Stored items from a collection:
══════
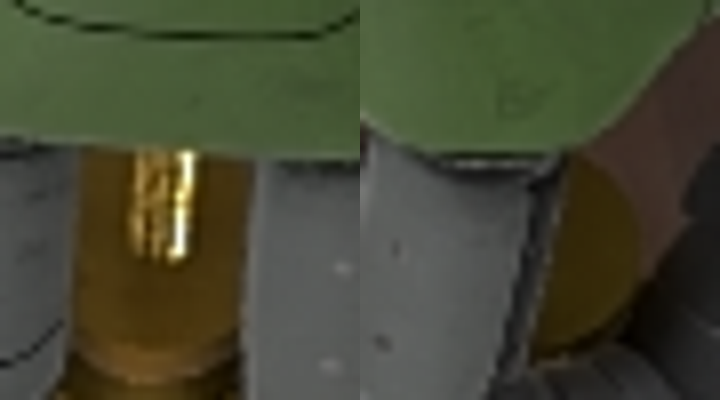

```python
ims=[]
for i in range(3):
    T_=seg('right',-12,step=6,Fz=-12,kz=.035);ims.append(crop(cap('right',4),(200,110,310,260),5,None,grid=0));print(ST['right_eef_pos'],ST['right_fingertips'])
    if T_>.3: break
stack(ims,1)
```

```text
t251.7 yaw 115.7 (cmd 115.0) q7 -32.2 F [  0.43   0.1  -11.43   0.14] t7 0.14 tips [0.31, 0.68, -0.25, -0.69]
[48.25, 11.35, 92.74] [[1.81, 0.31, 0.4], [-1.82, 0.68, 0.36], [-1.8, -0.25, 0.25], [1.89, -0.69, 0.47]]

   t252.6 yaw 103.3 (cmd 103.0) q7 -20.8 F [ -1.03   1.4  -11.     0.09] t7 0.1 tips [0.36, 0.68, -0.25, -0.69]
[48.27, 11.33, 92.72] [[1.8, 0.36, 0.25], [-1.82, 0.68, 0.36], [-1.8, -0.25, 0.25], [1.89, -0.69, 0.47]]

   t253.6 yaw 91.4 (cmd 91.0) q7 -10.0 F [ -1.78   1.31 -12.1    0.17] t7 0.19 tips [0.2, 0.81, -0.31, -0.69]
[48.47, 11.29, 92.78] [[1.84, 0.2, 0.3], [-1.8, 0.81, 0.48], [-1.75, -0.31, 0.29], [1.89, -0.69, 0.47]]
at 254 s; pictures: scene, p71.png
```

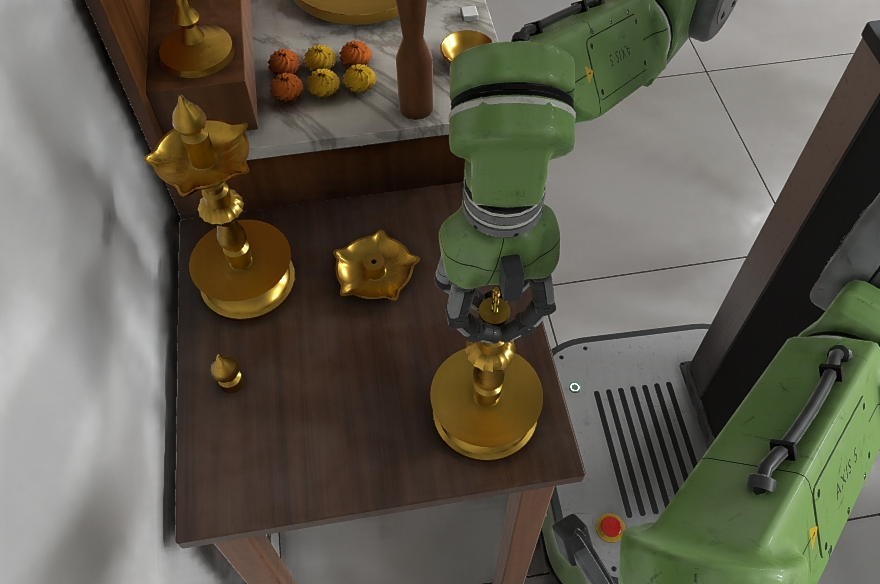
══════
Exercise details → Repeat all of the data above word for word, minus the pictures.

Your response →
```python
ims=[]
for i in range(3):
    T_=seg('right',-12,step=6,Fz=-12,kz=.035);ims.append(crop(cap('right',4),(200,110,310,260),5,None,grid=0));print(ST['right_eef_pos'],ST['right_fingertips'])
    if T_>.3: break
stack(ims,1)
```

```text
t251.7 yaw 115.7 (cmd 115.0) q7 -32.2 F [  0.43   0.1  -11.43   0.14] t7 0.14 tips [0.31, 0.68, -0.25, -0.69]
[48.25, 11.35, 92.74] [[1.81, 0.31, 0.4], [-1.82, 0.68, 0.36], [-1.8, -0.25, 0.25], [1.89, -0.69, 0.47]]

   t252.6 yaw 103.3 (cmd 103.0) q7 -20.8 F [ -1.03   1.4  -11.     0.09] t7 0.1 tips [0.36, 0.68, -0.25, -0.69]
[48.27, 11.33, 92.72] [[1.8, 0.36, 0.25], [-1.82, 0.68, 0.36], [-1.8, -0.25, 0.25], [1.89, -0.69, 0.47]]

   t253.6 yaw 91.4 (cmd 91.0) q7 -10.0 F [ -1.78   1.31 -12.1    0.17] t7 0.19 tips [0.2, 0.81, -0.31, -0.69]
[48.47, 11.29, 92.78] [[1.84, 0.2, 0.3], [-1.8, 0.81, 0.48], [-1.75, -0.31, 0.29], [1.89, -0.69, 0.47]]
at 254 s; pictures: scene, p71.png
```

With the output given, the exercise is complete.